Pihak konsultan dari Dinas Pekerjaan Umum Provinsi Jambi tengah meneliti kondisi tanah, terkait rencana pemasangan turap di sepanjang bantaran tersebut.

Menurut Azwar, koordinator lapangan, Minggu (2/9/2012), longsor kemungkinan besar masih akan terjadi selama kemarau ini, terutama di lokasi kelokan sungai yang cukup tajam seperti di Desa Pulau Aro.

“Tanah di sekitar kelokan sungai terdorong aliran air yang dari arah persawahan rawa tak jauh dari sini. Ada aliran air dari wilayah yang lebih tinggi ke arah sungai, sehingga mendorong tebing yang tidak tertahan air sungai ini menjadi longsor,” ujarnya.

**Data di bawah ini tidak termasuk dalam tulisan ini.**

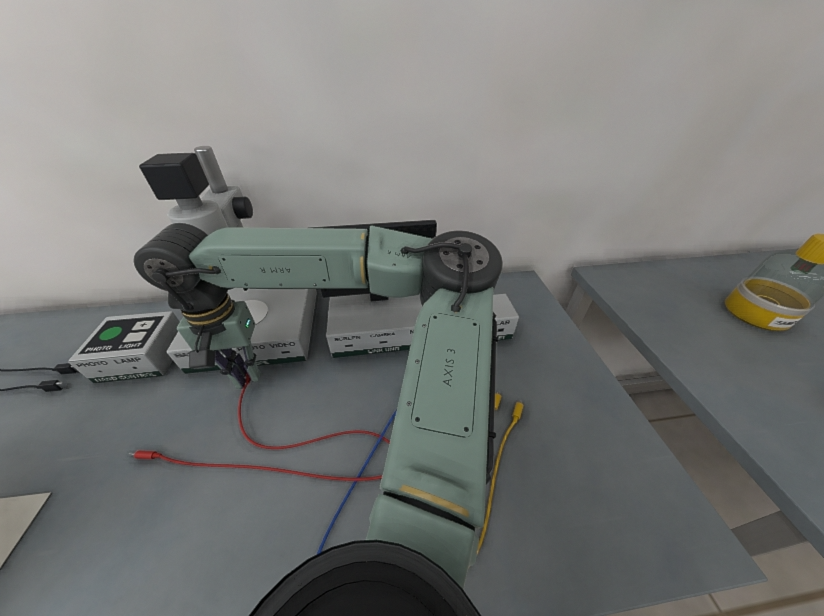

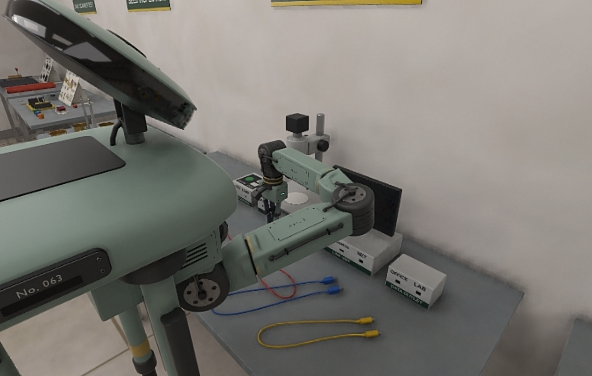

Longsor juga mudah terjadi, karena kondisi tanah sangat labil dan berupa pasir lempung. Pihaknya mengingatkan warga di sepanjang bantaran sungai untuk tetap berhati-hati, sebelum pemasangan turap dilaksanakan.

Sebagaimana diketahui, sekitar 60 warga mengungsi, pascamusibah longsor sepanjang 200 meter pada tebing Sungai Batanghari di Desa Pulau Aro pada Kamis lalu. Akibat longsor, satu rumah roboh dan jaringan listrik desa terputus.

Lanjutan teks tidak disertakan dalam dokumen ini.